Повернув ключ, вошел Таулис, агент Томпсона, сопровождающий спящих путешественников на безукоризненных аэропланах фирмы. Одет он был так, как на «отъездном» ужине у Томпсона, – в смокинг; климат страны не вошел с ним.
– В долю! в долю! – закричал Тенброк. – Две тысячи долларов за честное слово тайны! Где мы?
– Видите ли, Тенброк, – ответил Таулис, – среди моих многих скверных привычек есть одна, самая скверная: я привык служить честно. Вы в Мадриде, в Копенгагене, Каире, Москве, Сан-Франциско и Будапеште.
Таулис вынул часы.
– Шесть часов. Пари сделано, игра начинается. Чай, кофе или вино?
– Водка, – сказал Спангид.
– Кофе! – сказал Тенброк. – И газету!
– Ту, которую я привез из Лисса? – Невинно осведомился Таулис. – Бросьте, джентльмены. Это очень детская хитрость.
II
5 сентября 1928 года фирма «Мгновенное путешествие» в лице ее директора Фабрициуса Томпсона заключила оригинальное пари с литератором Метлаэном Спангидом и его другом Корнуэлем Тенброком, служащим в конторе консервной фабрики.
Согласно условию, каждый из них получал пять тысяч долларов, если, переправленный за несколько тысяч миль в один из географических пунктов, охваченных сферой действия «Мгновенного путешествия», проведет там двенадцать часов, с шести утра до шести вечера, не узнав, где он находился. Доставку на место и обратно приятели должны были провести в бессознательном состоянии.
Если бы естественное любопытство превозмогло, проигрыш выражался бы в следующем.
Тенброк должен поступить на службу фирмы «Мгновенное путешествие» и служить первый год без жалованья.
Спангид обязывался написать рекламную статью о своих впечатлениях человека, очнувшегося «неизвестно где» и узнавшего – «где». С приложением фотографий, портрета автора и снимков зданий фирмы эта статья должна была появиться бесплатно в самом распространенном журнале «Эпоха», что брался сделать Томпсон.
Характер произведений Спангида, любившего описывать редкие психические состояния, давал уверенность, что статья вполне удовлетворит цели фирмы.
В основу деятельности фирмы Томпсона было положено всем известное ощущение краткой потери памяти при пробуждении в темноте после сильного отравления алкоголем или чрезмерной усталости. Очнувшийся вначале не соображает, где он находится, причем люди подвижного воображения любят задерживать такое состояние, представляя, как при появлении света они окажутся с каком-то месте, где никогда не были или не думали быть. Эта краткая игра с самим собою в неизвестность оканчивается большей частью тем, что очнувшийся видит себя дома. Но не всегда.

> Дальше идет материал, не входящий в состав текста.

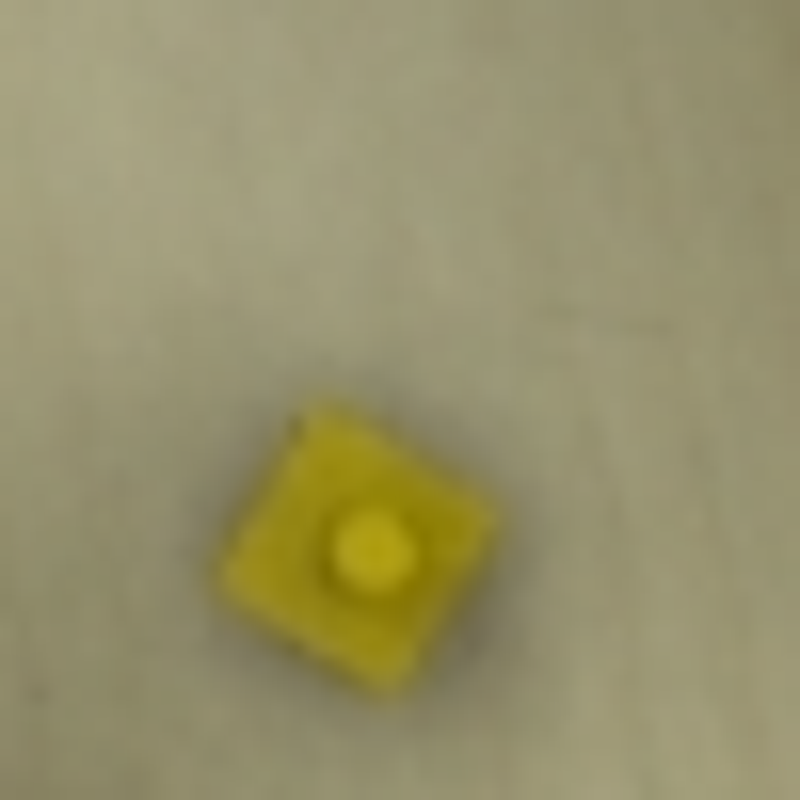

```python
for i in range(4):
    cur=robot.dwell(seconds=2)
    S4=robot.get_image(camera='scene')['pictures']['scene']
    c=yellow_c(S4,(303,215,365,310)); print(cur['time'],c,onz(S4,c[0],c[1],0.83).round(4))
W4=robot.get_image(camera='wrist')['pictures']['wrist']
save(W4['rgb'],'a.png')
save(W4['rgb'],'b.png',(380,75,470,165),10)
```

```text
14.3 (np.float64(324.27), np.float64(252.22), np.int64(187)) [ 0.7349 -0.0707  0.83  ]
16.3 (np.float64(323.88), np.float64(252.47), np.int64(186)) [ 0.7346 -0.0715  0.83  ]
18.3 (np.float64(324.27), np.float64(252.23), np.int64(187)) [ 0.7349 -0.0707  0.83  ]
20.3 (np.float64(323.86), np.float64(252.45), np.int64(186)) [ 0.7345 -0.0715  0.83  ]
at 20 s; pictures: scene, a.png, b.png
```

Согласно расчетам Томпсона и его компаньонов, клиент фирмы – само собой – все изведавший, объевшийся путешествиями богатый человек, которому захотелось новизны, уплатив десять тысяч долларов, принимал снотворное средство, действующее безвредно и быстро. Перед этим он нажимал хрустальный шарик аппарата, заключающего в себе номера девяносто трех пунктов земного шара, где находились заранее приготовленные помещения в гостиницах или нарочно построенных для такой цели зданиях. Выпадал номер, ничего не говорящий клиенту, но это был его выигрыш – самим себе назначенное неизвестное место. Он терял сознание, его вез – день, два, три и более – мощный аэроплан, после чего человек, купивший путешествие, попадал в условия пробуждения Спангида и Тенброка.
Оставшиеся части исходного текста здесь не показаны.